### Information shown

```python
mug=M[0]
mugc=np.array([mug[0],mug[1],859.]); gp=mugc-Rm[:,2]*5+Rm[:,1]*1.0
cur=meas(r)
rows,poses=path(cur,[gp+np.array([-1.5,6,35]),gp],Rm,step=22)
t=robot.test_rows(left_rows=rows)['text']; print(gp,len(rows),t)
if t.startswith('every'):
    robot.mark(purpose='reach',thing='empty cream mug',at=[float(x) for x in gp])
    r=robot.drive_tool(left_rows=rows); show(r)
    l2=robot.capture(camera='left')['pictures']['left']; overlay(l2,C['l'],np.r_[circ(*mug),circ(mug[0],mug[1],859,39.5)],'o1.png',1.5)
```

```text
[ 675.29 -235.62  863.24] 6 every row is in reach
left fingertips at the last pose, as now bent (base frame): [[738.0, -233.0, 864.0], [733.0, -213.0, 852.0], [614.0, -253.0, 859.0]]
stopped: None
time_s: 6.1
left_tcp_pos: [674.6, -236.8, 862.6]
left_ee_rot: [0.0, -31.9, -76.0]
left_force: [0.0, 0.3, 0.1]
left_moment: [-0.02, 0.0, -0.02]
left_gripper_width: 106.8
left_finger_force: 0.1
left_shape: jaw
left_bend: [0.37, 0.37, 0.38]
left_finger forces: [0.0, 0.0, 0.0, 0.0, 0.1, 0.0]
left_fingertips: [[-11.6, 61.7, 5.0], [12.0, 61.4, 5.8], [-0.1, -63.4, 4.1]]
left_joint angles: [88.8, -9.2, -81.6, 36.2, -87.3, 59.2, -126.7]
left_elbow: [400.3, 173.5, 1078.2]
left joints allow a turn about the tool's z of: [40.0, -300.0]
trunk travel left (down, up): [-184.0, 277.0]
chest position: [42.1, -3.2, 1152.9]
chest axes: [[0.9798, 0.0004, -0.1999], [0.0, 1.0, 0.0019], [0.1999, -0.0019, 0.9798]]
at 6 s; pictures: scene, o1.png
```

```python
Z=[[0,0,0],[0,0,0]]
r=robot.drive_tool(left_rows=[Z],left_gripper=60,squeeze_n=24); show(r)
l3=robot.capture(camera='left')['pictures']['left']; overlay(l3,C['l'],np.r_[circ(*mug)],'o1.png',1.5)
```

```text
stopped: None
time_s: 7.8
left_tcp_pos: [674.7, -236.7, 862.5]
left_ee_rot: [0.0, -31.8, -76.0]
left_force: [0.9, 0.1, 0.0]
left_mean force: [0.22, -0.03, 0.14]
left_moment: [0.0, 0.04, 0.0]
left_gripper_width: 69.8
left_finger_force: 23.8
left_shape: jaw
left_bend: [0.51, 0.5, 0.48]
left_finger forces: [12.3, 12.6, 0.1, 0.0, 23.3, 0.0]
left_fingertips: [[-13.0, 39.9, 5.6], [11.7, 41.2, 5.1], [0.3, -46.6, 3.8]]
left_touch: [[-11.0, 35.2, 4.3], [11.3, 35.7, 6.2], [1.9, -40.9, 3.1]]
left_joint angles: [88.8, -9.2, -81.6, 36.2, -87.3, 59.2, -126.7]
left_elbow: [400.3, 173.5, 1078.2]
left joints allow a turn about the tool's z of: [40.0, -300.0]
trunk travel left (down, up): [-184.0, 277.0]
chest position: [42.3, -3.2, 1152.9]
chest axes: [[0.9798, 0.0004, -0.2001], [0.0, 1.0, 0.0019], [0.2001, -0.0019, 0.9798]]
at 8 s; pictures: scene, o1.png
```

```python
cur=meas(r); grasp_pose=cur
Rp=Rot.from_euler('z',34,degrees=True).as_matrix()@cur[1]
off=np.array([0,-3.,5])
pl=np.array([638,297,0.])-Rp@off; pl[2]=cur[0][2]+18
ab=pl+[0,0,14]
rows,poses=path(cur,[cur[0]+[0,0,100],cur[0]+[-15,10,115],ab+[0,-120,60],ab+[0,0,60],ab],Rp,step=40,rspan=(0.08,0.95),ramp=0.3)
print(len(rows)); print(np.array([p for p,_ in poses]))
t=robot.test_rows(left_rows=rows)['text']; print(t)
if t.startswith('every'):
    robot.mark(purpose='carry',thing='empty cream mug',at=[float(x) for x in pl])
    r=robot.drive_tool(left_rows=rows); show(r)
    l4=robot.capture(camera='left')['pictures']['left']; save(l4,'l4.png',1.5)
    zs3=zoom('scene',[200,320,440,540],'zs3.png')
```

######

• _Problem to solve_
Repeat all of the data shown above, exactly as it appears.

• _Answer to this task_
```python
mug=M[0]
mugc=np.array([mug[0],mug[1],859.]); gp=mugc-Rm[:,2]*5+Rm[:,1]*1.0
cur=meas(r)
rows,poses=path(cur,[gp+np.array([-1.5,6,35]),gp],Rm,step=22)
t=robot.test_rows(left_rows=rows)['text']; print(gp,len(rows),t)
if t.startswith('every'):
    robot.mark(purpose='reach',thing='empty cream mug',at=[float(x) for x in gp])
    r=robot.drive_tool(left_rows=rows); show(r)
    l2=robot.capture(camera='left')['pictures']['left']; overlay(l2,C['l'],np.r_[circ(*mug),circ(mug[0],mug[1],859,39.5)],'o1.png',1.5)
```

```text
[ 675.29 -235.62  863.24] 6 every row is in reach
left fingertips at the last pose, as now bent (base frame): [[738.0, -233.0, 864.0], [733.0, -213.0, 852.0], [614.0, -253.0, 859.0]]
stopped: None
time_s: 6.1
left_tcp_pos: [674.6, -236.8, 862.6]
left_ee_rot: [0.0, -31.9, -76.0]
left_force: [0.0, 0.3, 0.1]
left_moment: [-0.02, 0.0, -0.02]
left_gripper_width: 106.8
left_finger_force: 0.1
left_shape: jaw
left_bend: [0.37, 0.37, 0.38]
left_finger forces: [0.0, 0.0, 0.0, 0.0, 0.1, 0.0]
left_fingertips: [[-11.6, 61.7, 5.0], [12.0, 61.4, 5.8], [-0.1, -63.4, 4.1]]
left_joint angles: [88.8, -9.2, -81.6, 36.2, -87.3, 59.2, -126.7]
left_elbow: [400.3, 173.5, 1078.2]
left joints allow a turn about the tool's z of: [40.0, -300.0]
trunk travel left (down, up): [-184.0, 277.0]
chest position: [42.1, -3.2, 1152.9]
chest axes: [[0.9798, 0.0004, -0.1999], [0.0, 1.0, 0.0019], [0.1999, -0.0019, 0.9798]]
at 6 s; pictures: scene, o1.png
```

```python
Z=[[0,0,0],[0,0,0]]
r=robot.drive_tool(left_rows=[Z],left_gripper=60,squeeze_n=24); show(r)
l3=robot.capture(camera='left')['pictures']['left']; overlay(l3,C['l'],np.r_[circ(*mug)],'o1.png',1.5)
```

```text
stopped: None
time_s: 7.8
left_tcp_pos: [674.7, -236.7, 862.5]
left_ee_rot: [0.0, -31.8, -76.0]
left_force: [0.9, 0.1, 0.0]
left_mean force: [0.22, -0.03, 0.14]
left_moment: [0.0, 0.04, 0.0]
left_gripper_width: 69.8
left_finger_force: 23.8
left_shape: jaw
left_bend: [0.51, 0.5, 0.48]
left_finger forces: [12.3, 12.6, 0.1, 0.0, 23.3, 0.0]
left_fingertips: [[-13.0, 39.9, 5.6], [11.7, 41.2, 5.1], [0.3, -46.6, 3.8]]
left_touch: [[-11.0, 35.2, 4.3], [11.3, 35.7, 6.2], [1.9, -40.9, 3.1]]
left_joint angles: [88.8, -9.2, -81.6, 36.2, -87.3, 59.2, -126.7]
left_elbow: [400.3, 173.5, 1078.2]
left joints allow a turn about the tool's z of: [40.0, -300.0]
trunk travel left (down, up): [-184.0, 277.0]
chest position: [42.3, -3.2, 1152.9]
chest axes: [[0.9798, 0.0004, -0.2001], [0.0, 1.0, 0.0019], [0.2001, -0.0019, 0.9798]]
at 8 s; pictures: scene, o1.png
```

```python
cur=meas(r); grasp_pose=cur
Rp=Rot.from_euler('z',34,degrees=True).as_matrix()@cur[1]
off=np.array([0,-3.,5])
pl=np.array([638,297,0.])-Rp@off; pl[2]=cur[0][2]+18
ab=pl+[0,0,14]
rows,poses=path(cur,[cur[0]+[0,0,100],cur[0]+[-15,10,115],ab+[0,-120,60],ab+[0,0,60],ab],Rp,step=40,rspan=(0.08,0.95),ramp=0.3)
print(len(rows)); print(np.array([p for p,_ in poses]))
t=robot.test_rows(left_rows=rows)['text']; print(t)
if t.startswith('every'):
    robot.mark(purpose='carry',thing='empty cream mug',at=[float(x) for x in pl])
    r=robot.drive_tool(left_rows=rows); show(r)
    l4=robot.capture(camera='left')['pictures']['left']; save(l4,'l4.png',1.5)
    zs3=zoom('scene',[200,320,440,540],'zs3.png')
```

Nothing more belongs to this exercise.